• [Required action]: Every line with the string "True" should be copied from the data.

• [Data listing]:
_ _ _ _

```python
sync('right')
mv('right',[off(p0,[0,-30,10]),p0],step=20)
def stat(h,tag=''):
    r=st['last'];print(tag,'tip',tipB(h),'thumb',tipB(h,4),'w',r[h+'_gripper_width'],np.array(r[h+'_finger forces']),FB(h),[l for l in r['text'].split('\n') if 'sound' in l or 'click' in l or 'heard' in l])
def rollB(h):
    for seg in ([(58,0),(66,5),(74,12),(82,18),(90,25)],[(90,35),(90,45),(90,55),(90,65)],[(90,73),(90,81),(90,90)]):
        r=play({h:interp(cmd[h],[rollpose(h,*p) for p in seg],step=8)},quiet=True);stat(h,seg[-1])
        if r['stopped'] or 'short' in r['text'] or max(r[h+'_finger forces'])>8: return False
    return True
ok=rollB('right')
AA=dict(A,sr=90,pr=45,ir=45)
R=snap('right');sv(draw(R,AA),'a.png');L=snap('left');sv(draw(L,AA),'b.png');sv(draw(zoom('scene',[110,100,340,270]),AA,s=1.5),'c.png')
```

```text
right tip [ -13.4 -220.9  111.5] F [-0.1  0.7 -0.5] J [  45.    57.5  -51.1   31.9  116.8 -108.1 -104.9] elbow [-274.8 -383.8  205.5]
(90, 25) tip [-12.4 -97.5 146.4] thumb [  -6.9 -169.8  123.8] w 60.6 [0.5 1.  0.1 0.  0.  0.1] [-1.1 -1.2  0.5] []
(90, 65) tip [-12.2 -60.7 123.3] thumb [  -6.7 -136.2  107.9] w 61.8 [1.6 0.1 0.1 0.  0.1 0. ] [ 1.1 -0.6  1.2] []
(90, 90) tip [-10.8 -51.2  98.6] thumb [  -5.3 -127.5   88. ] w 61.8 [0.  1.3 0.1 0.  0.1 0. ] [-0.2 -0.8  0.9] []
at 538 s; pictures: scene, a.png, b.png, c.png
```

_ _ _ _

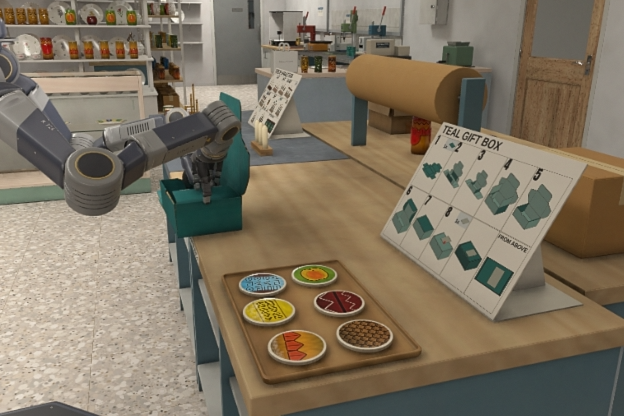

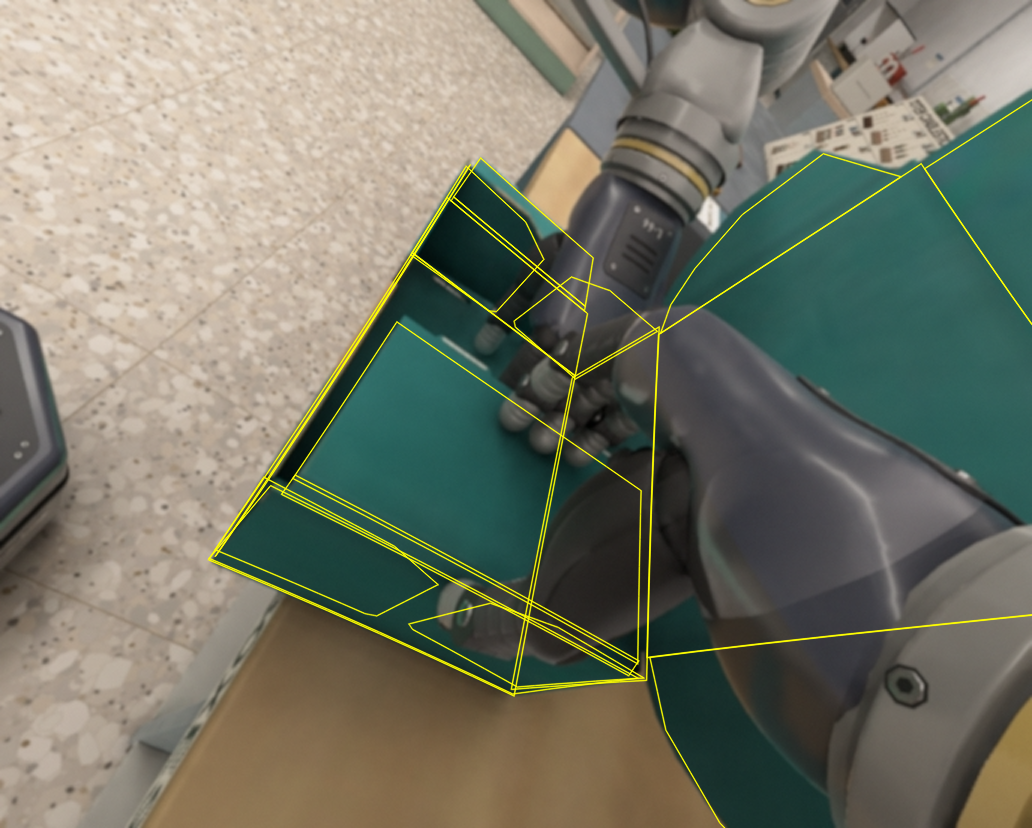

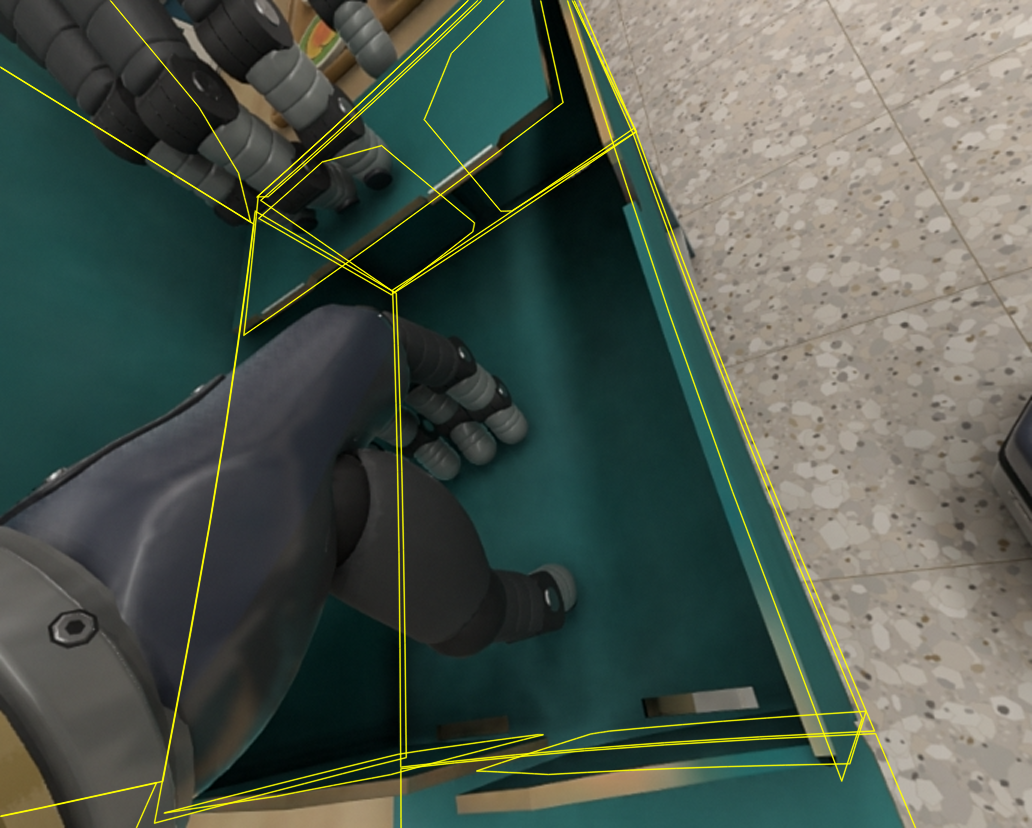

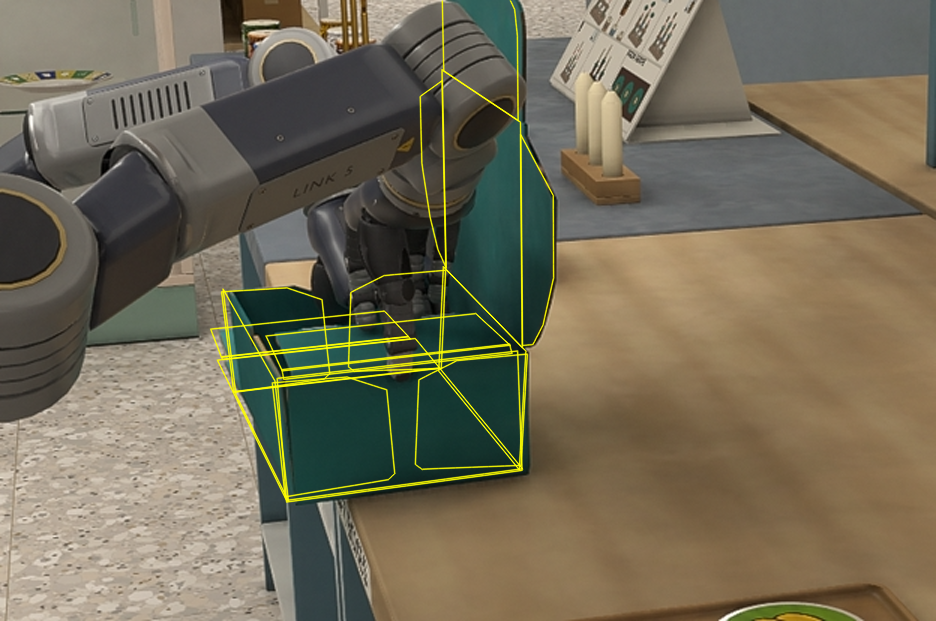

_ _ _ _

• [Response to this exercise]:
        r=play({h:interp(cmd[h],[rollpose(h,*p) for p in seg],step=8)},quiet=True);stat(h,seg[-1])
    return True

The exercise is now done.